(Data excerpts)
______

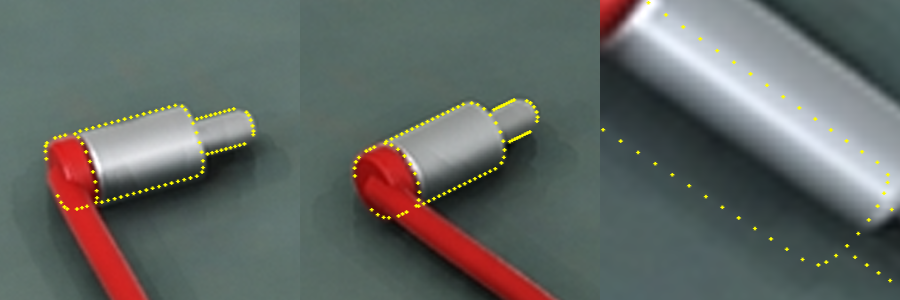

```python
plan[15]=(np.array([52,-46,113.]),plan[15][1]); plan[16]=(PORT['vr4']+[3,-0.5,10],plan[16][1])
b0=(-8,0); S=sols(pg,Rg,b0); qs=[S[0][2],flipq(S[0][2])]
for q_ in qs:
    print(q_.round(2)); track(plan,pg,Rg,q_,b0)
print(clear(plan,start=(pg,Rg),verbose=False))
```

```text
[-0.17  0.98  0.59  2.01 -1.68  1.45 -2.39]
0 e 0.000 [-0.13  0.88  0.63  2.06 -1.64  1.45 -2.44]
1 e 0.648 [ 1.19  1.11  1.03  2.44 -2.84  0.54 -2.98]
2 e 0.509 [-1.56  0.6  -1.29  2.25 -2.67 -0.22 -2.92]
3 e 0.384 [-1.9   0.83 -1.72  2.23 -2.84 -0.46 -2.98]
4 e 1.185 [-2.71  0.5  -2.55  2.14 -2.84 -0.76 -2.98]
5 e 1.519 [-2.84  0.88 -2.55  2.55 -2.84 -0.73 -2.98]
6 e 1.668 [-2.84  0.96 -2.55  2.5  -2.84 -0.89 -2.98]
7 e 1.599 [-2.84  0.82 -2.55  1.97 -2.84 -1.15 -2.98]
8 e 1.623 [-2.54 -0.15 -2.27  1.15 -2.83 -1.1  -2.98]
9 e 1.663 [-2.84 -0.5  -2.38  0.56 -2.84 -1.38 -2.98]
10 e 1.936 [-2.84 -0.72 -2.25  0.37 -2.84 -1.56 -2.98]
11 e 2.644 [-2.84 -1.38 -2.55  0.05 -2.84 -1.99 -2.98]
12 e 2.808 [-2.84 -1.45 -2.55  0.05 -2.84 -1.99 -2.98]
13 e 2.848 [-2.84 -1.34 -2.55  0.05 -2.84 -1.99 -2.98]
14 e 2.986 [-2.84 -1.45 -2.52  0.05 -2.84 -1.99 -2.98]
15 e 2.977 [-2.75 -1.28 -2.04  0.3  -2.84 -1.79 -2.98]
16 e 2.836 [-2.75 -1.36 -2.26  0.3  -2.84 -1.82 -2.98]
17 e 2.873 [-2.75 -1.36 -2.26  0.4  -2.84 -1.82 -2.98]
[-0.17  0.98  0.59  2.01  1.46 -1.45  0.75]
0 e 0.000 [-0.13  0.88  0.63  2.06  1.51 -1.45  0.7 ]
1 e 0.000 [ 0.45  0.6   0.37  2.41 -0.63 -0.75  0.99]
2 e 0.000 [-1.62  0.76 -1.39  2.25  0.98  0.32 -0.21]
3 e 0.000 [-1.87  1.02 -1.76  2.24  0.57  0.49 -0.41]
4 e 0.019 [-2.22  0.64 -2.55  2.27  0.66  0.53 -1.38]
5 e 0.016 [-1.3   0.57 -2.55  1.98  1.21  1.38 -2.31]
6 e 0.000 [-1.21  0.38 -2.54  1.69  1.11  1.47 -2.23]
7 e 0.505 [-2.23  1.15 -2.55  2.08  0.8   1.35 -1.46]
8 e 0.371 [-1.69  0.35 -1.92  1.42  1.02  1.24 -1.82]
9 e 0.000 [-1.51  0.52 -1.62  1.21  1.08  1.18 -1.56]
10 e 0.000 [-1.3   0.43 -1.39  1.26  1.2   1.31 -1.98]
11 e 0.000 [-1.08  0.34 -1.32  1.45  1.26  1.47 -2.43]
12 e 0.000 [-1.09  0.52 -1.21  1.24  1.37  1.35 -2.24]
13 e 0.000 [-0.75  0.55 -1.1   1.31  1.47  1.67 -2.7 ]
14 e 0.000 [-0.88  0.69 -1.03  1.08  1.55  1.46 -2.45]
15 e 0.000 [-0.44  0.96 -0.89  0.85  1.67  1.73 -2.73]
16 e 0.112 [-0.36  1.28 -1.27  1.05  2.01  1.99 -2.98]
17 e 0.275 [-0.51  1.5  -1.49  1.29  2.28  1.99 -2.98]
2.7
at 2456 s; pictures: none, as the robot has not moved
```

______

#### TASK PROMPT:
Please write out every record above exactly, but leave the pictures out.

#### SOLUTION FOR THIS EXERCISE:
```python
plan[15]=(np.array([52,-46,113.]),plan[15][1]); plan[16]=(PORT['vr4']+[3,-0.5,10],plan[16][1])
b0=(-8,0); S=sols(pg,Rg,b0); qs=[S[0][2],flipq(S[0][2])]
for q_ in qs:
    print(q_.round(2)); track(plan,pg,Rg,q_,b0)
print(clear(plan,start=(pg,Rg),verbose=False))
```

```text
[-0.17  0.98  0.59  2.01 -1.68  1.45 -2.39]
0 e 0.000 [-0.13  0.88  0.63  2.06 -1.64  1.45 -2.44]
1 e 0.648 [ 1.19  1.11  1.03  2.44 -2.84  0.54 -2.98]
2 e 0.509 [-1.56  0.6  -1.29  2.25 -2.67 -0.22 -2.92]
3 e 0.384 [-1.9   0.83 -1.72  2.23 -2.84 -0.46 -2.98]
4 e 1.185 [-2.71  0.5  -2.55  2.14 -2.84 -0.76 -2.98]
5 e 1.519 [-2.84  0.88 -2.55  2.55 -2.84 -0.73 -2.98]
6 e 1.668 [-2.84  0.96 -2.55  2.5  -2.84 -0.89 -2.98]
7 e 1.599 [-2.84  0.82 -2.55  1.97 -2.84 -1.15 -2.98]
8 e 1.623 [-2.54 -0.15 -2.27  1.15 -2.83 -1.1  -2.98]
9 e 1.663 [-2.84 -0.5  -2.38  0.56 -2.84 -1.38 -2.98]
10 e 1.936 [-2.84 -0.72 -2.25  0.37 -2.84 -1.56 -2.98]
11 e 2.644 [-2.84 -1.38 -2.55  0.05 -2.84 -1.99 -2.98]
12 e 2.808 [-2.84 -1.45 -2.55  0.05 -2.84 -1.99 -2.98]
13 e 2.848 [-2.84 -1.34 -2.55  0.05 -2.84 -1.99 -2.98]
14 e 2.986 [-2.84 -1.45 -2.52  0.05 -2.84 -1.99 -2.98]
15 e 2.977 [-2.75 -1.28 -2.04  0.3  -2.84 -1.79 -2.98]
16 e 2.836 [-2.75 -1.36 -2.26  0.3  -2.84 -1.82 -2.98]
17 e 2.873 [-2.75 -1.36 -2.26  0.4  -2.84 -1.82 -2.98]
[-0.17  0.98  0.59  2.01  1.46 -1.45  0.75]
0 e 0.000 [-0.13  0.88  0.63  2.06  1.51 -1.45  0.7 ]
1 e 0.000 [ 0.45  0.6   0.37  2.41 -0.63 -0.75  0.99]
2 e 0.000 [-1.62  0.76 -1.39  2.25  0.98  0.32 -0.21]
3 e 0.000 [-1.87  1.02 -1.76  2.24  0.57  0.49 -0.41]
4 e 0.019 [-2.22  0.64 -2.55  2.27  0.66  0.53 -1.38]
5 e 0.016 [-1.3   0.57 -2.55  1.98  1.21  1.38 -2.31]
6 e 0.000 [-1.21  0.38 -2.54  1.69  1.11  1.47 -2.23]
7 e 0.505 [-2.23  1.15 -2.55  2.08  0.8   1.35 -1.46]
8 e 0.371 [-1.69  0.35 -1.92  1.42  1.02  1.24 -1.82]
9 e 0.000 [-1.51  0.52 -1.62  1.21  1.08  1.18 -1.56]
10 e 0.000 [-1.3   0.43 -1.39  1.26  1.2   1.31 -1.98]
11 e 0.000 [-1.08  0.34 -1.32  1.45  1.26  1.47 -2.43]
12 e 0.000 [-1.09  0.52 -1.21  1.24  1.37  1.35 -2.24]
13 e 0.000 [-0.75  0.55 -1.1   1.31  1.47  1.67 -2.7 ]
14 e 0.000 [-0.88  0.69 -1.03  1.08  1.55  1.46 -2.45]
15 e 0.000 [-0.44  0.96 -0.89  0.85  1.67  1.73 -2.73]
16 e 0.112 [-0.36  1.28 -1.27  1.05  2.01  1.99 -2.98]
17 e 0.275 [-0.51  1.5  -1.49  1.29  2.28  1.99 -2.98]
2.7
at 2456 s; pictures: none, as the robot has not moved
```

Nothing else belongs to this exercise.